The estate of T.S. Eliot has gifted the struggling museum, which reopened in late August after being closed since March, 20,000 pounds (or approximately $26,000) last week. The donation was first reported by the BBC.

The parsonage, located in Haworth, said it was facing a loss of expected income of more than 500,000 pounds because of the coronavirus pandemic.

There is a connection between Eliot and the Brontės: The “Bradford millionaire” who appears in the Eliot poem “The Waste Land” is thought to be Sir James Roberts, a Yorkshire philanthropist who was also a customer at the bank where Eliot worked. Roberts donated Haworth Parsonage — once the home of the Brontė sisters, Charlotte, Emily and Anne — to the Brontė Society, which operates the museum, in 1928. Roberts knew the family as a child.

But the Eliot estate’s gift didn’t come with any fanfare: Rebecca Yorke, the head of communications and marketing at the Brontė Society, said she discovered the donation when it showed up on the museum’s crowdfunding campaign page with a message of support. “Realizing that it was from the T.S. Eliot estate was a very special moment,” she said.

Yorke said the Eliot estate told the organization that the donation was possible thanks to the success of the Tony-winning Andrew Lloyd Webber musical “Cats,” which is based on Eliot’s playful 1939 poetry collection “Old Possum’s Book of Practical Cats.”

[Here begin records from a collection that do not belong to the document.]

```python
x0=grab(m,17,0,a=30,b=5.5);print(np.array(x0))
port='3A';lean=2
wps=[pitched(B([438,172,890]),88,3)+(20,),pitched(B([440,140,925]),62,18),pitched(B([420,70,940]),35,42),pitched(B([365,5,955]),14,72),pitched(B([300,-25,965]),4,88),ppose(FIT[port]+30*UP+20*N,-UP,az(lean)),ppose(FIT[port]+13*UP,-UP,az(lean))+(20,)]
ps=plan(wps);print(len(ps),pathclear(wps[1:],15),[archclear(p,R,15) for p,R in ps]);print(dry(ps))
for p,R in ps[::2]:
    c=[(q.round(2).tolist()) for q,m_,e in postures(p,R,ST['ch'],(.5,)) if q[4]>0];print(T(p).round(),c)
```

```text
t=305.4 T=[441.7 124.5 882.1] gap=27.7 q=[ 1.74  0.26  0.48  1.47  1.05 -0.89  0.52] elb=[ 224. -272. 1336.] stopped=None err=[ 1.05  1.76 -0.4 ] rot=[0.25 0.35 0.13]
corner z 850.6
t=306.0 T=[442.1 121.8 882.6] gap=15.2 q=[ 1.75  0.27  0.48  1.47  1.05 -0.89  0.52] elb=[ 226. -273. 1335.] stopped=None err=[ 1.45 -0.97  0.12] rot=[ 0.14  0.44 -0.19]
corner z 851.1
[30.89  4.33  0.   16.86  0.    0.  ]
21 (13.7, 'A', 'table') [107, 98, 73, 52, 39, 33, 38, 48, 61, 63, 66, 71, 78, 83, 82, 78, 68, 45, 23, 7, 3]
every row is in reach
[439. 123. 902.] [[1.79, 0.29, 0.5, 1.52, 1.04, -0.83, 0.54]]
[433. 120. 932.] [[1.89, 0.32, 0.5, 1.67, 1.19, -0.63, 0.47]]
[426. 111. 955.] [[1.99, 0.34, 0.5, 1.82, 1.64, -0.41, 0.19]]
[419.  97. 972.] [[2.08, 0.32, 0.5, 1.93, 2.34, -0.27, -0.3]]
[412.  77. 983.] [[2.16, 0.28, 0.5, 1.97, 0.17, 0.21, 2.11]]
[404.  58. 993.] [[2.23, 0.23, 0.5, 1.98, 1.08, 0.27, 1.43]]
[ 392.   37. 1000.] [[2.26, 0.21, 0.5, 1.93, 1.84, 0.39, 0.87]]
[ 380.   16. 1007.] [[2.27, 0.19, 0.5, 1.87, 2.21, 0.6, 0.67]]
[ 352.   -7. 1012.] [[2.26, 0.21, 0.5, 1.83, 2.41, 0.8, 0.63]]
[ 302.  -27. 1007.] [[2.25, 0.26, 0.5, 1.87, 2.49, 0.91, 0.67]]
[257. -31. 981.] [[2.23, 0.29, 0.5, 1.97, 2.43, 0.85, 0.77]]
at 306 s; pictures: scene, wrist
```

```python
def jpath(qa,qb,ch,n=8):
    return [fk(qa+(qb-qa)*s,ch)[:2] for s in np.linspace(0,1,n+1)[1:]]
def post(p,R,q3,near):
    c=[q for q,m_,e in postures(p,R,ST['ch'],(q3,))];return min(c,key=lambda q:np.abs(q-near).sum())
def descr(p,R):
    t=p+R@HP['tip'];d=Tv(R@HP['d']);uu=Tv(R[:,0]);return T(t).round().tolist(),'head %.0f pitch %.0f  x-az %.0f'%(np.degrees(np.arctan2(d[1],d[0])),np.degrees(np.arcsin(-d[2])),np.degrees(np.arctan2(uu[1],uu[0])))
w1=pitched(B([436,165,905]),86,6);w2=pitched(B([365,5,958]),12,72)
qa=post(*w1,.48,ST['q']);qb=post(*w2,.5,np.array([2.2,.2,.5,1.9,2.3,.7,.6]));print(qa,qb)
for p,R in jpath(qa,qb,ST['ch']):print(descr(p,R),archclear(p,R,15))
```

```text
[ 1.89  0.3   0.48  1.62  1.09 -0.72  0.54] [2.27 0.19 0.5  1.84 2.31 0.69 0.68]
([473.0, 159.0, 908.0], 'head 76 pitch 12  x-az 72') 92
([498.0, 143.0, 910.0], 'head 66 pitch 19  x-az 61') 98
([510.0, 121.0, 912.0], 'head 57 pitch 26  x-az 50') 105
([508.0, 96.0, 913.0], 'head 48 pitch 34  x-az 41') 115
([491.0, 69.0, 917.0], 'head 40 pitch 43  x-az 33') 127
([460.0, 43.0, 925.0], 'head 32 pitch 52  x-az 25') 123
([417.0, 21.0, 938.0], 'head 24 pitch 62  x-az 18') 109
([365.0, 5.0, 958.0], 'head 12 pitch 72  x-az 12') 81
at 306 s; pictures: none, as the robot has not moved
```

The parsonage houses the largest collection of Brontė manuscripts and personal possessions in the world and attracts more than 70,000 visitors each year. “Jane Eyre,” by Charlotte Brontė, and “Wuthering Heights,” by Emily Brontė, were both written there.

The museum has been hard hit by the pandemic because more than 70% of the Brontė Society’s income comes from admissions, events and retail, according to its website. The typically busy spring and summer months normally sustain it through the slower winter season.

The museum has furloughed a majority of its staff and applied for grants and emergency funds, but it still faces an end-of-year deficit of 100,000 pounds. As of Tuesday afternoon, its crowdfunding campaign had raised approximately 53,000 pounds.

Yorke said the donation from the Eliot estate gives the museum hope. “We are very grateful for the support,” she said, “and are pleased that there is still a connection between Eliot and the Brontės all these years later.”